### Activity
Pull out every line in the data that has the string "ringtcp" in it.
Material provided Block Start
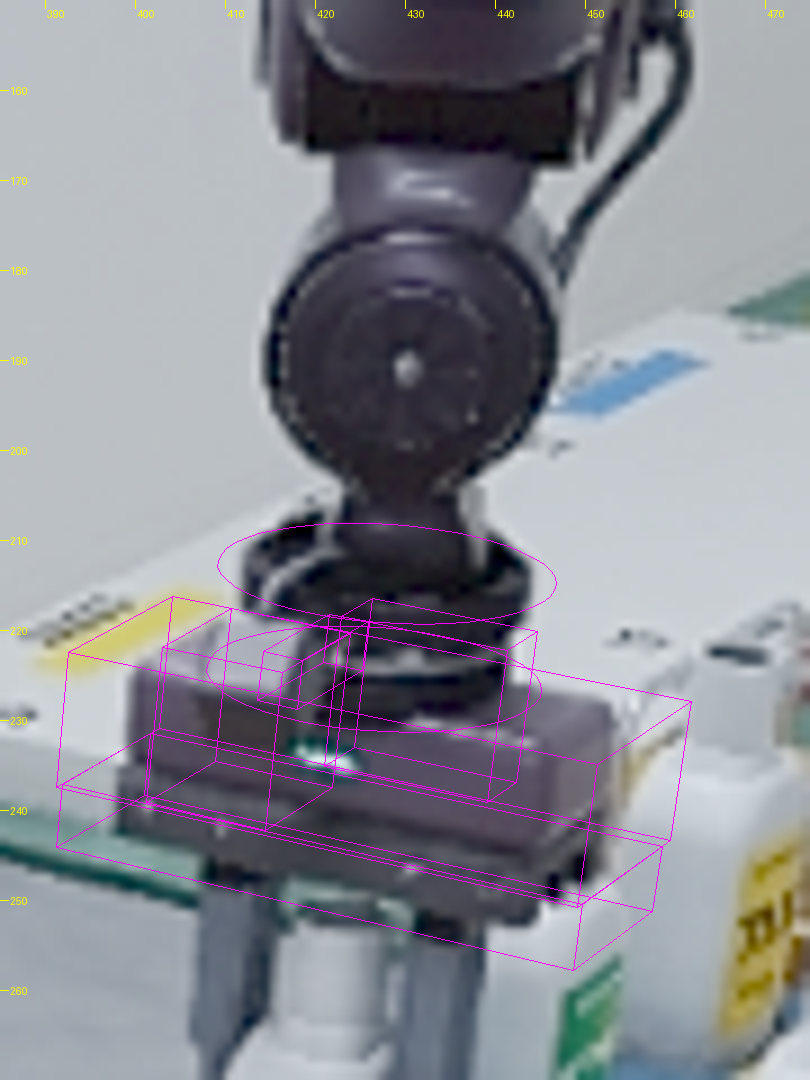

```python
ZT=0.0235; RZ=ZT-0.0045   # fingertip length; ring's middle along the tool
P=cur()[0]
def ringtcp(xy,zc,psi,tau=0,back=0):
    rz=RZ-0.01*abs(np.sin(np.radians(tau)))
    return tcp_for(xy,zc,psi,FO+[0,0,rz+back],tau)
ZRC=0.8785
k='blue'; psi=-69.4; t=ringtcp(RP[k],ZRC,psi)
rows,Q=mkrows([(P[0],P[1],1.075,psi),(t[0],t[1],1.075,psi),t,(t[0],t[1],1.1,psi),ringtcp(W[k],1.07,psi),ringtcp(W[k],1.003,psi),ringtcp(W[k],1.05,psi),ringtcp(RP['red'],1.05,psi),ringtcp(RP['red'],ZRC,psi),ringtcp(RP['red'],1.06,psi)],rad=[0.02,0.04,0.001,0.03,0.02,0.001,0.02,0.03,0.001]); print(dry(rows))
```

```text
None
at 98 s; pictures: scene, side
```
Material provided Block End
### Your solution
def ringtcp(xy,zc,psi,tau=0,back=0):
k='blue'; psi=-69.4; t=ringtcp(RP[k],ZRC,psi)
rows,Q=mkrows([(P[0],P[1],1.075,psi),(t[0],t[1],1.075,psi),t,(t[0],t[1],1.1,psi),ringtcp(W[k],1.07,psi),ringtcp(W[k],1.003,psi),ringtcp(W[k],1.05,psi),ringtcp(RP['red'],1.05,psi),ringtcp(RP['red'],ZRC,psi),ringtcp(RP['red'],1.06,psi)],rad=[0.02,0.04,0.001,0.03,0.02,0.001,0.02,0.03,0.001]); print(dry(rows))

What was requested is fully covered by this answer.